Residencies

Texture/Vision

Details
Category:
Residencies
Dates:
Oct 20, 2016 - Dec 12, 2016
Artists:
Shahana Rajani & Zahra Malkani
Location:
Karachi
in collaboration with:
Goethe-Institut, Pakistan
supported by:
The Pakistan Institute of Labour Education and Research (PILER)

As part of  Vasl’s initiative for Urbanities – Art and Public Space in Pakistan, artists Shahana Rajani and Zahra Malkani were invited to consolidate their research on Gadap Town and to develop a publication during their stay at Vasl. The publication was produced in a limited edition of fifty books.

The artists compiled their research of narratives and personal reflections on their excursions and findings at Gadap town, a commercial development project for Bahria Town, into a book.  This publication is divided in half for both artists – with visuals and data related to the geography of Gadap titled Texture/Vision presenting the artists’ insightful nature and understanding of a changing landscape, hasty urban development and the sidelining of Gadap’s inhabitants by the developers.

Their residency concluded with a live reading session, alongside a projection of their documentation and videos. Rajani and Malkani read excerpts from their book to an audience on the Vasl rooftop. The evening was well attended and included a short question and answer session.

From February – July 2016 we carried out a course titled The Gadap Sessions as part of our long-term collaborative project, Karachi Art Anti-University.
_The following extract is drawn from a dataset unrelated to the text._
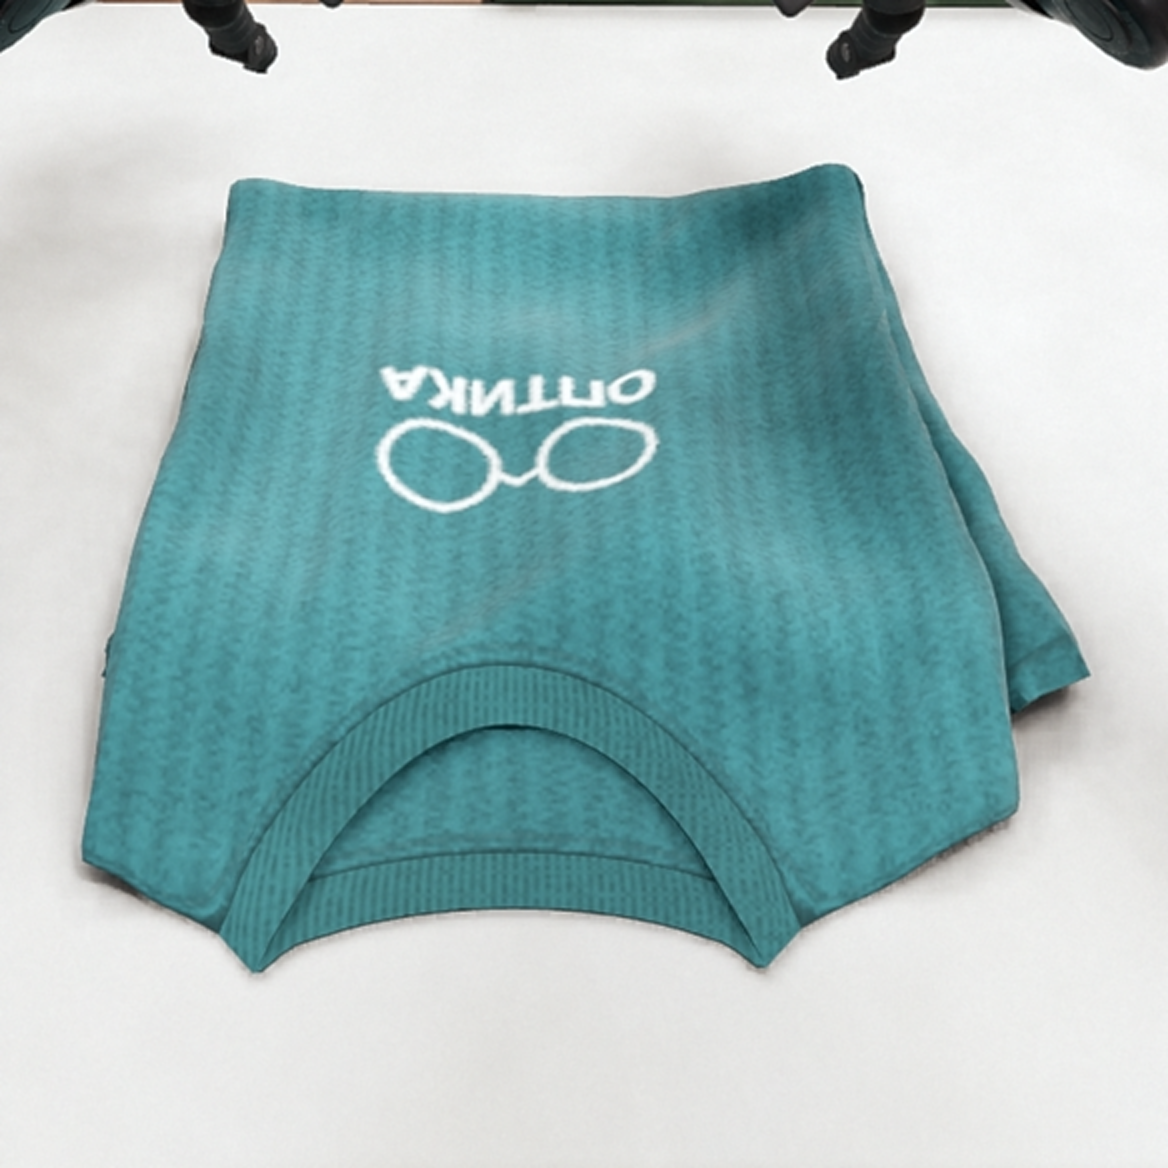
The Gadap Sessions was a site-specific, research-based course carried out in Gadap Town using visual research methods to study, document and understand this historical township and its indigenous communities in light of contemporary processes of development, displacement and climate change. We took as our starting point the ongoing real-estate mega development project of Bahria Town, which is violently transforming over 35,000 acres of land in Gadap, dispossessing indigenous Sindhi and Baloch communities to whom the land belongs to. The course brought together an inter-disciplinary team of artists and researchers to collect and produce multiple forms of documentation, mapping and witnessing Gadap as it struggles against erasure – its disappearing and emergent ecologies, new architectures, erased histories and persevering struggles.
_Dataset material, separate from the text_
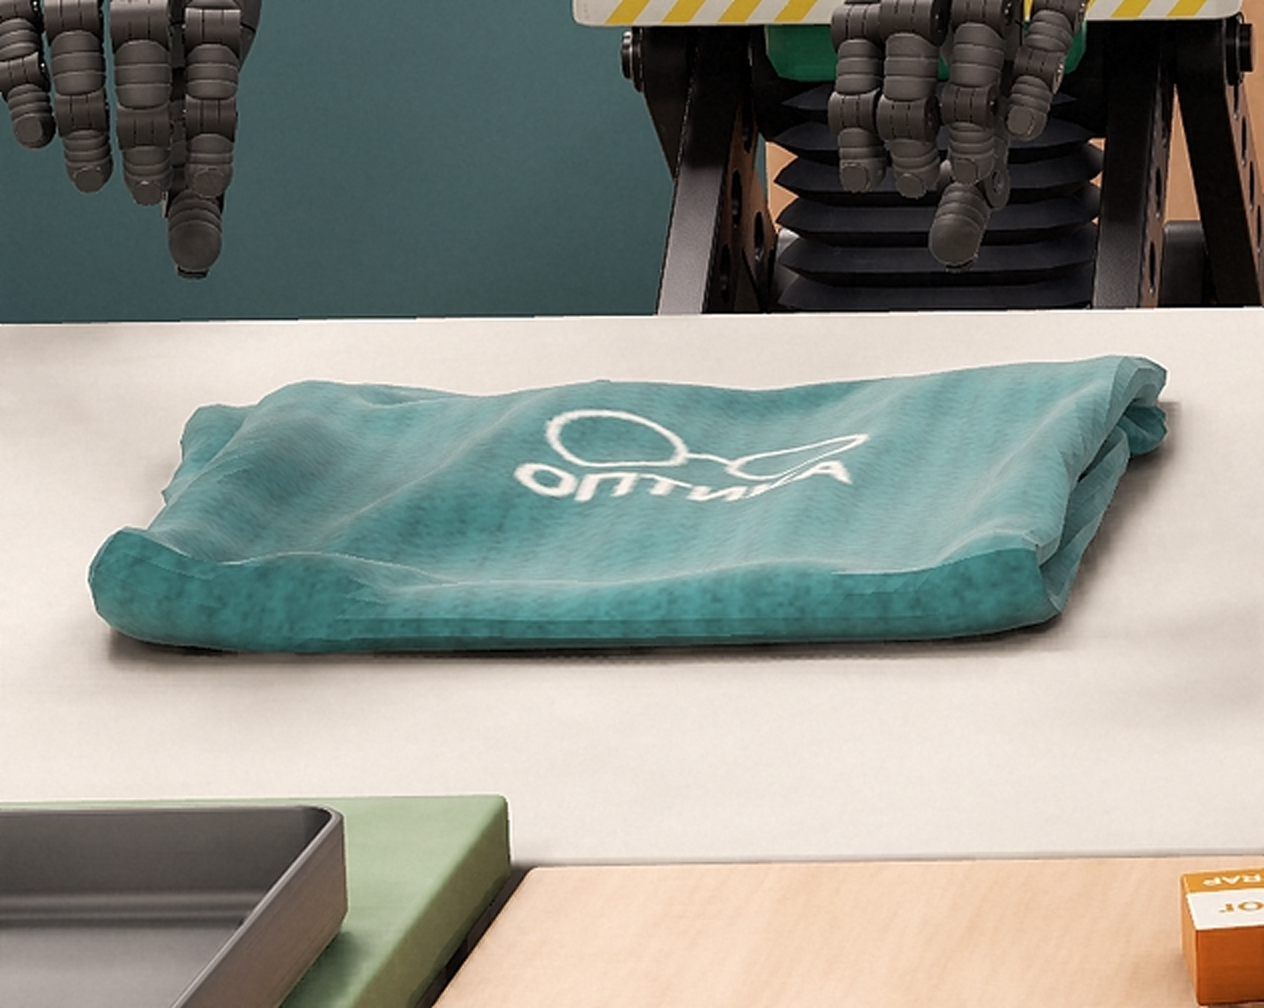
Gadap Sessions engaged with indigenous communities of Karachi to understand the historical and contemporary practices of urbanization; to move beyond development fantasies and visualize/witness the very real and daily forms of violence that these sites embody and reproduce. In contrast to the dominant narratives that evoke Gadap as barren wasteland, we attempted to make visible the social, economic, physical and epistemic violent acts carried out by existing structures of colonialism and capitalism, which remain ever reliant on indigenous dispossession. We began tracing the violence of infrastructure on the earth, ecology and communities – its side, covert and unseen effects – to uncover the erasures and transformations of this sentient, nourishing landscape, alongside the slow violence of resource extraction and sand mining. We documented historical graveyards and monuments, local ecologies and livelihoods, indigenous folklore and oral histories as well as the incoming acts and architectures of occupation, enclosure and privatization. In the process we became acquainted with ‘the other’, erased histories, narratives, knowledges and ways of being in Karachi.

Our time at the Vasl residency was spent reflecting on this collective archive. The open and flexible format of the residency gave us the space and time to study and to meditate on our research and experiences without the pressure to produce. Shifting from fieldwork to the studio allowed us a certain distance we needed to step back from the work we had produced and reflect more on process. As we sifted through the documentation, we realized how necessary it was for us to think through and make transparent our own experiences, roles and relations as artists and researchers. As much as Gadap Sessions taught us about the politics of development and displacement in Karachi, it has also been a lesson/struggle in the politics of research, collaboration and solidarity. The process of research was fraught and difficult, full of barriers and gaps, marked by boundaries. We spent all of our time on the frontiers of this fault line, this fracture. Encountering, respecting, drawing, overcoming, collapsing, crashing into boundaries. Seeing and sensing, sometimes crossing and sometimes maintaining distances, doing the work of trying to connect across disparate bodies and geographies through technologies and languages that are imperfect, flawed, but full of possibility.

During our residency, we produced an art publication, alongside a lecture-performance, that reflects on the processes and politics of research, representation and solidarity through the lens of vision and texture. It is an experiment in new textured and situated ways of seeing and representing, thinking through the possibilities/limitations of counter visuals that show the violence of neo-colonial environmentalism and neo-liberal exploitation of indigenous land and peoples in Gadap, while also laying bare our own personal, emotional and political entanglements. An inextricable interweave that refuses smooth surfaces, that defies an orderly undoing, in which multiple spatialities, temporalities, and power relations combine to form precarious constellations.